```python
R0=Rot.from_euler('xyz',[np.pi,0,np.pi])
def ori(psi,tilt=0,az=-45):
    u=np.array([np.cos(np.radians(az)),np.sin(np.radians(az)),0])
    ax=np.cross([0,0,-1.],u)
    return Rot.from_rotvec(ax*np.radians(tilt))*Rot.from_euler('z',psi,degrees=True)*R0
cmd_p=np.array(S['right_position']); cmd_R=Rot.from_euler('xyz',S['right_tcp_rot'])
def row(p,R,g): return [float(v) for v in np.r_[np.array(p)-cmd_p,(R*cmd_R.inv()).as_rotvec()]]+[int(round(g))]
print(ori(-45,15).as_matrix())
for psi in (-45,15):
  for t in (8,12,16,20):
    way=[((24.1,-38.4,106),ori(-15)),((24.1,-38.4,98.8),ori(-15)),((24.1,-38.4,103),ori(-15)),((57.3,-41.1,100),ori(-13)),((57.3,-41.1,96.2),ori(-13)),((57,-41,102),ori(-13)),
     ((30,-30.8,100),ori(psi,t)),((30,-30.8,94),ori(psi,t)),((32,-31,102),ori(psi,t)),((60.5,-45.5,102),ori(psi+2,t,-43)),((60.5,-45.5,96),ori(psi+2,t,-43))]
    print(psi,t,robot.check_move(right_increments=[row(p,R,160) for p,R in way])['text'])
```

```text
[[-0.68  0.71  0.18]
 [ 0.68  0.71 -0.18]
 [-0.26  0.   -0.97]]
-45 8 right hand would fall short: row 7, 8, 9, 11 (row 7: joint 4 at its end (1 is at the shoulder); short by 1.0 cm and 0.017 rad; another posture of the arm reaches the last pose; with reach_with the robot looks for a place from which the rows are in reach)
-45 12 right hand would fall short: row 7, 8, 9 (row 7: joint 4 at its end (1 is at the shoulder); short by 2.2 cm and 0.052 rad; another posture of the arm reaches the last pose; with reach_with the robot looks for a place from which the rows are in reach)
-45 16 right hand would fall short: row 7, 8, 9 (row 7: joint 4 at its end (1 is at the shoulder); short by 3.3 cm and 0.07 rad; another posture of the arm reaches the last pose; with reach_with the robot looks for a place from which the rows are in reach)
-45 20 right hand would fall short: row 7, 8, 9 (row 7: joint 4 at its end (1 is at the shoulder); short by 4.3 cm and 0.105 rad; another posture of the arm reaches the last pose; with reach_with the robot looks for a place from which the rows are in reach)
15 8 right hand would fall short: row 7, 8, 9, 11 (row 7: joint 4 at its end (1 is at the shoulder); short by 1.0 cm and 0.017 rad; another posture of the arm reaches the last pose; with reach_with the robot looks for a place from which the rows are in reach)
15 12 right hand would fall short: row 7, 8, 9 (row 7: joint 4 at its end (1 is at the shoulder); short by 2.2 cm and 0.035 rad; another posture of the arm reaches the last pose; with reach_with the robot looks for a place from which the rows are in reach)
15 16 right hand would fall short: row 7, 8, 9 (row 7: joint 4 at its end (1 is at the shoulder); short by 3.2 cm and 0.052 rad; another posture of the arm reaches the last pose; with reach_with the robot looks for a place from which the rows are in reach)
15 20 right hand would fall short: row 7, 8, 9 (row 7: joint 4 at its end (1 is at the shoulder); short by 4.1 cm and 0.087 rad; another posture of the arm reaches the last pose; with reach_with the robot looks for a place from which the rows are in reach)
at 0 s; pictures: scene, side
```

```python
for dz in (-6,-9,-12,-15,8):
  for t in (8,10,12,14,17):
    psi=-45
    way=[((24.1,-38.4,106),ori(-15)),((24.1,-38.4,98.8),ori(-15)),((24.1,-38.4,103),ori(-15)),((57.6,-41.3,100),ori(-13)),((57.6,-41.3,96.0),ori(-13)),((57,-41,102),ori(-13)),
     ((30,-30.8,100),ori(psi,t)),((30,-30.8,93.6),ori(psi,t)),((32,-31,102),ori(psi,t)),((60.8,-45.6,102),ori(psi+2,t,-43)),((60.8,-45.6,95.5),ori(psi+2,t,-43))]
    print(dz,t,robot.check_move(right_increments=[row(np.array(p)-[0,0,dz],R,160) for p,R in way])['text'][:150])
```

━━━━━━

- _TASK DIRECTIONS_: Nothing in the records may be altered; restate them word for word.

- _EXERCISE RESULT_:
```python
R0=Rot.from_euler('xyz',[np.pi,0,np.pi])
def ori(psi,tilt=0,az=-45):
    u=np.array([np.cos(np.radians(az)),np.sin(np.radians(az)),0])
    ax=np.cross([0,0,-1.],u)
    return Rot.from_rotvec(ax*np.radians(tilt))*Rot.from_euler('z',psi,degrees=True)*R0
cmd_p=np.array(S['right_position']); cmd_R=Rot.from_euler('xyz',S['right_tcp_rot'])
def row(p,R,g): return [float(v) for v in np.r_[np.array(p)-cmd_p,(R*cmd_R.inv()).as_rotvec()]]+[int(round(g))]
print(ori(-45,15).as_matrix())
for psi in (-45,15):
  for t in (8,12,16,20):
    way=[((24.1,-38.4,106),ori(-15)),((24.1,-38.4,98.8),ori(-15)),((24.1,-38.4,103),ori(-15)),((57.3,-41.1,100),ori(-13)),((57.3,-41.1,96.2),ori(-13)),((57,-41,102),ori(-13)),
     ((30,-30.8,100),ori(psi,t)),((30,-30.8,94),ori(psi,t)),((32,-31,102),ori(psi,t)),((60.5,-45.5,102),ori(psi+2,t,-43)),((60.5,-45.5,96),ori(psi+2,t,-43))]
    print(psi,t,robot.check_move(right_increments=[row(p,R,160) for p,R in way])['text'])
```

```text
[[-0.68  0.71  0.18]
 [ 0.68  0.71 -0.18]
 [-0.26  0.   -0.97]]
-45 8 right hand would fall short: row 7, 8, 9, 11 (row 7: joint 4 at its end (1 is at the shoulder); short by 1.0 cm and 0.017 rad; another posture of the arm reaches the last pose; with reach_with the robot looks for a place from which the rows are in reach)
-45 12 right hand would fall short: row 7, 8, 9 (row 7: joint 4 at its end (1 is at the shoulder); short by 2.2 cm and 0.052 rad; another posture of the arm reaches the last pose; with reach_with the robot looks for a place from which the rows are in reach)
-45 16 right hand would fall short: row 7, 8, 9 (row 7: joint 4 at its end (1 is at the shoulder); short by 3.3 cm and 0.07 rad; another posture of the arm reaches the last pose; with reach_with the robot looks for a place from which the rows are in reach)
-45 20 right hand would fall short: row 7, 8, 9 (row 7: joint 4 at its end (1 is at the shoulder); short by 4.3 cm and 0.105 rad; another posture of the arm reaches the last pose; with reach_with the robot looks for a place from which the rows are in reach)
15 8 right hand would fall short: row 7, 8, 9, 11 (row 7: joint 4 at its end (1 is at the shoulder); short by 1.0 cm and 0.017 rad; another posture of the arm reaches the last pose; with reach_with the robot looks for a place from which the rows are in reach)
15 12 right hand would fall short: row 7, 8, 9 (row 7: joint 4 at its end (1 is at the shoulder); short by 2.2 cm and 0.035 rad; another posture of the arm reaches the last pose; with reach_with the robot looks for a place from which the rows are in reach)
15 16 right hand would fall short: row 7, 8, 9 (row 7: joint 4 at its end (1 is at the shoulder); short by 3.2 cm and 0.052 rad; another posture of the arm reaches the last pose; with reach_with the robot looks for a place from which the rows are in reach)
15 20 right hand would fall short: row 7, 8, 9 (row 7: joint 4 at its end (1 is at the shoulder); short by 4.1 cm and 0.087 rad; another posture of the arm reaches the last pose; with reach_with the robot looks for a place from which the rows are in reach)
at 0 s; pictures: scene, side
```

```python
for dz in (-6,-9,-12,-15,8):
  for t in (8,10,12,14,17):
    psi=-45
    way=[((24.1,-38.4,106),ori(-15)),((24.1,-38.4,98.8),ori(-15)),((24.1,-38.4,103),ori(-15)),((57.6,-41.3,100),ori(-13)),((57.6,-41.3,96.0),ori(-13)),((57,-41,102),ori(-13)),
     ((30,-30.8,100),ori(psi,t)),((30,-30.8,93.6),ori(psi,t)),((32,-31,102),ori(psi,t)),((60.8,-45.6,102),ori(psi+2,t,-43)),((60.8,-45.6,95.5),ori(psi+2,t,-43))]
    print(dz,t,robot.check_move(right_increments=[row(np.array(p)-[0,0,dz],R,160) for p,R in way])['text'][:150])
```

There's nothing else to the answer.